Augmenting Noble’s remarks, Deckett said the training was actually the culmination of more than a year of work, including meetings, discussions, small scale scenarios and more. “So, we have been gaining information and training over the entire year, but this full scale exercise is where we put it all together, with all agencies participating.”
According to Deckett, first responder agencies never know what type of emergency calls they will face. “When a person dials 911, we must respond, and know how to handle that emergency. By training, reviewing, discussing, and training again, we put ‘mental markers’ in our brain so in the event of a real call, we automatically put a plan into action.”
Similar comments were made by Ferguson, who shared that all of the sworn TPA personnel, including himself, participated in the drill.
“I think the drill was a great success and our staff gained a lot of valuable information. We have participated in drills that practiced only the entry and tactical aspects of stopping an active shooter. Leading up to this drill we expanded that to include how fire and EMS would assist in the response,” he stated.

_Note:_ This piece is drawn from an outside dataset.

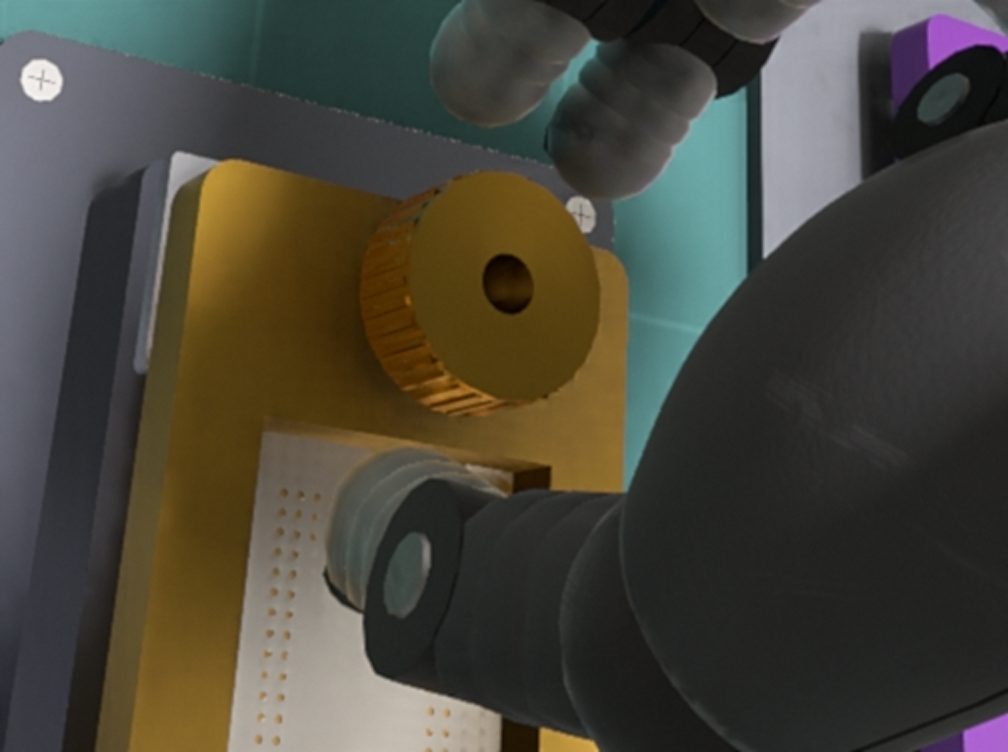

“This drill really makes individual agencies contemplate what roles the other agencies and disciplines are tasked with which makes us all work better together,” he continued.
Ferguson also gave credit to Perrera, saying he was the one who initiated the regular meeting of representatives from all five school districts in Iosco County, law enforcement, EMS, fire and the hospital, as well as other disciplines that complement these agencies.
“From those meeting there have been several significant advancements at several schools in the County including many security measures and procedure updates,” according to Ferguson. “It also resulted in the training I mentioned earlier which was needed to get all first responders up to speed and ready for this drill.”
Ferguson said he has been part of other groups which have discussed similar ideas, but that nothing actually happened until Perrera stepped up and initiated the meetings.
Ferguson also praised those from the MSP, saying this agency took on the huge task of orchestrating the training and scenarios.
Iosco County Sheriff Allan MacGregor said there were four members of his department who participated in the latest drills, and that staff has undergone similar training in the past.
He noted that, in smaller areas, all agencies have to work together as a team. Training events such as the one at TAHS help EMS and fire department members learn about additional ways that they can assist law enforcement in such situations.
MacGregor said the public should know that all of the responders throughout Iosco County are conscious of the possibility of an active shooter – and should find comfort in the fact that, if this were to occur locally, the departments have been trained for this possibility.